Préjudice écologique : l’arrêt fondamental de la cour de cassation du 16 novembre 1982.

Par Me Laurent GIMALAC, Avocat spécialiste en droit de l'environnement.


L'arrêt de la première chambre civile de la Cour de cassation en date du 16 novembre 1982 (pourvoi n° 81-15.550) constitue une étape significative dans la reconnaissance du préjudice moral subi par les associations de protection de l'environnement en raison d'atteintes à la faune protégée.

Contexte de l'affaire

Le Centre Ornithologique Rhône-Alpes (C.O.R.A.), une association dédiée à l'étude et à la protection des oiseaux, a assigné l'Association Communale de Chasse Agréée (A.C.C.A.) de Saint-Martial en réparation du préjudice causé par la mort d'un balbuzard-pêcheur, un rapace protégé, abattu lors d'une chasse organisée sur le territoire de l'A.C.C.A. L'enquête n'ayant pas permis d'identifier le ou les chasseurs responsables, le C.O.R.A. a dirigé son action contre l'A.C.C.A., alléguant un manquement à ses obligations de surveillance et d'information.

Décisions des juridictions inférieures

Le tribunal d'instance a retenu la responsabilité de l'A.C.C.A. pour faute, en raison de l'autorisation donnée à des chasseurs non adhérents sans vérification adéquate ni information sur les espèces protégées, et l'a condamnée à verser des dommages-intérêts au C.O.R.A. L'A.C.C.A. a formé un pourvoi en cassation, contestant notamment la compétence des juridictions judiciaires et l'existence d'une faute en l'absence de texte imposant les vérifications reprochées.

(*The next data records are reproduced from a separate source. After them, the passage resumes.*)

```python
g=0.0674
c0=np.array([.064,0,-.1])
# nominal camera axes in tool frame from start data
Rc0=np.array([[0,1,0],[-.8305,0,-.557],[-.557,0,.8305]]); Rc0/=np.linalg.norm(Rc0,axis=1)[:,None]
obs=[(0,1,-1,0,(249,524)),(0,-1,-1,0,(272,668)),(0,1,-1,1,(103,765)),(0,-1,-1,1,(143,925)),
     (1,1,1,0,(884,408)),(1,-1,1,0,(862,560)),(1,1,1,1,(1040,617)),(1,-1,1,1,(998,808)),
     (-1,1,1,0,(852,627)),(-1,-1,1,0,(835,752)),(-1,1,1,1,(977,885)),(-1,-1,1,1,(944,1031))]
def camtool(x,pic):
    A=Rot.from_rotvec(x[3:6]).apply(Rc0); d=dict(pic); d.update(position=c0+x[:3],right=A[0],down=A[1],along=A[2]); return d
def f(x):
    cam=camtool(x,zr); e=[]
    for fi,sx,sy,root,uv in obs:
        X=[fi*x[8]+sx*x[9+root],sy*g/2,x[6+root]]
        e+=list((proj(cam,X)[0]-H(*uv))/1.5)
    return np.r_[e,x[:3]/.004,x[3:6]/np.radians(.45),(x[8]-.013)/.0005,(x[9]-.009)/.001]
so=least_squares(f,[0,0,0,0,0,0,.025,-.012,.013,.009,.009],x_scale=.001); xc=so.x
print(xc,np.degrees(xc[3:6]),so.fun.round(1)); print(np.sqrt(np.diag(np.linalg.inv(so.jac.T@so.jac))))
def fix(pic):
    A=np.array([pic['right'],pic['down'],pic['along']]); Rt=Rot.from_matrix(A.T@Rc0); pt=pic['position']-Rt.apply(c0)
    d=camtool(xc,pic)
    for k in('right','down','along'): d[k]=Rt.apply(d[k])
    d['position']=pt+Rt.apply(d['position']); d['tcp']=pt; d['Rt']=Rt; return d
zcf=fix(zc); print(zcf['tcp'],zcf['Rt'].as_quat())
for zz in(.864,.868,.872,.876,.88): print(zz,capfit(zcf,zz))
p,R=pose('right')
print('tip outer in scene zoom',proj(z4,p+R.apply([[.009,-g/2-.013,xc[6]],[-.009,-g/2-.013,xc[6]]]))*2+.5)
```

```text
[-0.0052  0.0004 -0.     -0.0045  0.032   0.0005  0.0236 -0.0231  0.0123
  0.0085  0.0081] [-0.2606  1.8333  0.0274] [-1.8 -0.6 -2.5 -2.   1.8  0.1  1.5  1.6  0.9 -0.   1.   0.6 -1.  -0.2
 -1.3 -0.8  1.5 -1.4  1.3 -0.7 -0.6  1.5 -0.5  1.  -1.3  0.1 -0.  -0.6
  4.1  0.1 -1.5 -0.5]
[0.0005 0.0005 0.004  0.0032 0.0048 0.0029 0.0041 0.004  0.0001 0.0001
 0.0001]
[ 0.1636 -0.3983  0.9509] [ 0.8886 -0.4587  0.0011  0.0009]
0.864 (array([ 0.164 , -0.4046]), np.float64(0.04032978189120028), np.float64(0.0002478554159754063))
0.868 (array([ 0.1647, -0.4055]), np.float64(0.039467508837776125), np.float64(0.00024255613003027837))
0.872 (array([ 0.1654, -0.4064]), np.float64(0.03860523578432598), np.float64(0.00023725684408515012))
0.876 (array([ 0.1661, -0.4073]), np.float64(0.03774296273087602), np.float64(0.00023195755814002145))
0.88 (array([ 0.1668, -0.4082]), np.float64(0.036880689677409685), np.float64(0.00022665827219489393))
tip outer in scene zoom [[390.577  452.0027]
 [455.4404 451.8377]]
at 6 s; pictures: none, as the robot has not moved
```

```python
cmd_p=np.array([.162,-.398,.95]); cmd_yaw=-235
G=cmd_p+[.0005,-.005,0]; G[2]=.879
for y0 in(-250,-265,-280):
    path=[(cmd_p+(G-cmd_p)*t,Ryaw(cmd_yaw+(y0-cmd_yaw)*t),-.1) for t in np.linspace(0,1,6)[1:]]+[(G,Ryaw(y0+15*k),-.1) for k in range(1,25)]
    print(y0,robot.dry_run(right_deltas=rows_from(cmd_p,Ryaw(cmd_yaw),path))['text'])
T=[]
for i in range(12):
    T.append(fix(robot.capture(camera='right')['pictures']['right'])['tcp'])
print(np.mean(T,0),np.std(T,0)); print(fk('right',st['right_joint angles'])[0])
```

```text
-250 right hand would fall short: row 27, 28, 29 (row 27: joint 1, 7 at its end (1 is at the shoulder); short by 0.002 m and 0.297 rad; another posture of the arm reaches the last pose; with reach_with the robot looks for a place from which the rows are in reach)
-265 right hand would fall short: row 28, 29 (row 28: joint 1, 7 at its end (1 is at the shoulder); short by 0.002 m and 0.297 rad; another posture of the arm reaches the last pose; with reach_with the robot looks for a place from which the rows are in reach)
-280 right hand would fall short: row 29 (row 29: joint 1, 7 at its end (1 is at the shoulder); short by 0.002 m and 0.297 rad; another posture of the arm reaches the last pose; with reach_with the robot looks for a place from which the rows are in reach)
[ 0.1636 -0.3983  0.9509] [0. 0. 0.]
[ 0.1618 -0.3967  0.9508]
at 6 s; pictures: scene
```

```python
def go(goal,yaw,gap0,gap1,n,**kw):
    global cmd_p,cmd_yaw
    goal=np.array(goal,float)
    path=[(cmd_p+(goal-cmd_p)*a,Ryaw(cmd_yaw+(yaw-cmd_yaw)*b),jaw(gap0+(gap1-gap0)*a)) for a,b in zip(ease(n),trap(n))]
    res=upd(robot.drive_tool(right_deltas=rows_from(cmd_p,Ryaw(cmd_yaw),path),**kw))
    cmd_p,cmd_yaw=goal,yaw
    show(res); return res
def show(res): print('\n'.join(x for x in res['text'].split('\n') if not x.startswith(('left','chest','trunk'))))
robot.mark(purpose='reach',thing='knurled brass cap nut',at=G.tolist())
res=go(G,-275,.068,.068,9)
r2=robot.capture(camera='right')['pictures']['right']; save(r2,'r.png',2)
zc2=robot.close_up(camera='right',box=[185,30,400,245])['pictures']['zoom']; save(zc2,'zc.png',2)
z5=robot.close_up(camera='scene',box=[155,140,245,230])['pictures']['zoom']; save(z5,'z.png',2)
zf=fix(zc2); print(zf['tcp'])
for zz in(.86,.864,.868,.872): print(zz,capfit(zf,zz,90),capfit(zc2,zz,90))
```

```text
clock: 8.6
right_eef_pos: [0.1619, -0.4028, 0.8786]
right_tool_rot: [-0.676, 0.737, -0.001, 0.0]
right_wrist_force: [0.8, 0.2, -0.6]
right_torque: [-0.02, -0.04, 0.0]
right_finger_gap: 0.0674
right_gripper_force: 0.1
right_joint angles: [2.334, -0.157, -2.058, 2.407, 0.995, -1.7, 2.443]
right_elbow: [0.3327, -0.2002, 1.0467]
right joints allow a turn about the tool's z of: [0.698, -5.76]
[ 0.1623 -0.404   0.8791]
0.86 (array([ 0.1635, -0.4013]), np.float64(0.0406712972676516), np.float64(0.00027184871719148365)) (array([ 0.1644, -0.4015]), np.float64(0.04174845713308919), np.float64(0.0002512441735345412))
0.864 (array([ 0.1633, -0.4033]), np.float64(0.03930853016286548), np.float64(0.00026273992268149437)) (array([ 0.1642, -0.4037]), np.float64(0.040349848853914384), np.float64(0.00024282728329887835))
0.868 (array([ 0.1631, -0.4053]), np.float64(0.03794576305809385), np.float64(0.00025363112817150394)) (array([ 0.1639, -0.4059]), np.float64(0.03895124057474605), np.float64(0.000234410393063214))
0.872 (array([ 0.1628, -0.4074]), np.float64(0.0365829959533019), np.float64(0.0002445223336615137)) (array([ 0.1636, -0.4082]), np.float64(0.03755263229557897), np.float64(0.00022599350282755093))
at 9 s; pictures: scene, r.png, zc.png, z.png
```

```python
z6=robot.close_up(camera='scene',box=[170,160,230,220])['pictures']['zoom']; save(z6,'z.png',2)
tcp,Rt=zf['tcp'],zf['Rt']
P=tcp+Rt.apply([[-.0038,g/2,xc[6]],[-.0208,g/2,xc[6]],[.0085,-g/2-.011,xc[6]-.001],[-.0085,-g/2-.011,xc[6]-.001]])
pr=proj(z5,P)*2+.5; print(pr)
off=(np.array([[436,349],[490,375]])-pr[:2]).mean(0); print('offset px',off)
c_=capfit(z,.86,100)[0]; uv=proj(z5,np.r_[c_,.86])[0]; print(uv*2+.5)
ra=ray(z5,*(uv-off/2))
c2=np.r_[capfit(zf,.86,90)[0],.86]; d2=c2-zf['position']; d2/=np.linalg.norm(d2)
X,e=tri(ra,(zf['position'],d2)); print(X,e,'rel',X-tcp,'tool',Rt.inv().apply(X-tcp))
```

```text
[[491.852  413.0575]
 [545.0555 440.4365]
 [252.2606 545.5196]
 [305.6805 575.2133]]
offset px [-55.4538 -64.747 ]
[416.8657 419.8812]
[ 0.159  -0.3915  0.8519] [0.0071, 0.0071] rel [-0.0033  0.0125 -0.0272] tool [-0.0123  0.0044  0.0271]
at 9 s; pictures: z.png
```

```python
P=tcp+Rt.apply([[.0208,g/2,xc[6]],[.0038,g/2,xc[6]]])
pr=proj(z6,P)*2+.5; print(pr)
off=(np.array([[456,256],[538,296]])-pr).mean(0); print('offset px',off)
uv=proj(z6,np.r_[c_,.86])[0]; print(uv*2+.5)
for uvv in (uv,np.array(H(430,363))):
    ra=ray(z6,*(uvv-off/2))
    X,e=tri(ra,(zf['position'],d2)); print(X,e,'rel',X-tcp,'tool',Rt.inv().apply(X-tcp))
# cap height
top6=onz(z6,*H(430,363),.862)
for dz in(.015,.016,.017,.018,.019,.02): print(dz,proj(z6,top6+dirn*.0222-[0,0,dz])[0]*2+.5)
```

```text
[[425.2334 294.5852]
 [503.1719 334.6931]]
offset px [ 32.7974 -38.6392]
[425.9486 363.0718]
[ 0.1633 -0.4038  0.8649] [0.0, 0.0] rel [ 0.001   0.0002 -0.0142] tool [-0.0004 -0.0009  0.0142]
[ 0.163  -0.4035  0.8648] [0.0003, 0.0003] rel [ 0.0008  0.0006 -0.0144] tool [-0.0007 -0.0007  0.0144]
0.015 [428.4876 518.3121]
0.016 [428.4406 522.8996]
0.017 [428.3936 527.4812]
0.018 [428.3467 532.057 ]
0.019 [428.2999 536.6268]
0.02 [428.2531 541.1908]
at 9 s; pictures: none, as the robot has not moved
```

Position de la Cour de cassation

La Cour de cassation a rejeté le pourvoi, confirmant la décision du tribunal d'instance. Elle a jugé que l'A.C.C.A. avait commis une faute en autorisant des chasseurs non adhérents sans contrôle suffisant, et en omettant d'informer les participants sur la protection légale du balbuzard-pêcheur. La Cour a également reconnu que le C.O.R.A., en raison de son objet statutaire, subissait un préjudice moral direct et personnel du fait de la destruction de l'oiseau protégé.

Analyse juridique

Cet arrêt est notable pour plusieurs raisons :

  1. Responsabilité des associations de chasse : La Cour a affirmé que les A.C.C.A. ont une obligation de surveillance et d'information concernant les espèces protégées. Le manquement à ces obligations peut engager leur responsabilité civile en cas de destruction d'espèces protégées sur leur territoire.
  2. Préjudice moral des associations environnementales : La reconnaissance par la Cour du préjudice moral direct et personnel subi par une association de protection de l'environnement en raison de l'atteinte à son objet statutaire constitue une avancée jurisprudentielle. Cette décision a ouvert la voie à une meilleure protection juridique des intérêts environnementaux défendus par ces associations.
  3. Lien de causalité : La Cour a établi un lien de causalité entre les fautes de l'A.C.C.A. (défaut de surveillance et d'information) et le préjudice subi par le C.O.R.A., même en l'absence d'identification précise du ou des auteurs du tir.

Portée de l'arrêt

Cet arrêt a renforcé la responsabilité des associations de chasse en matière de protection des espèces protégées et a consolidé la légitimité des associations environnementales à agir en justice pour défendre leur objet statutaire. Il a également contribué à l'évolution de la jurisprudence vers une reconnaissance plus large du préjudice écologique, en posant les bases de la réparation des atteintes à l'environnement indépendamment des intérêts patrimoniaux ou personnels.

En somme, l'arrêt du 16 novembre 1982 a marqué une étape importante dans la protection juridique de l'environnement en France, en reconnaissant le préjudice moral des associations environnementales et en affirmant la responsabilité des associations de chasse en matière de préservation des espèces protégées.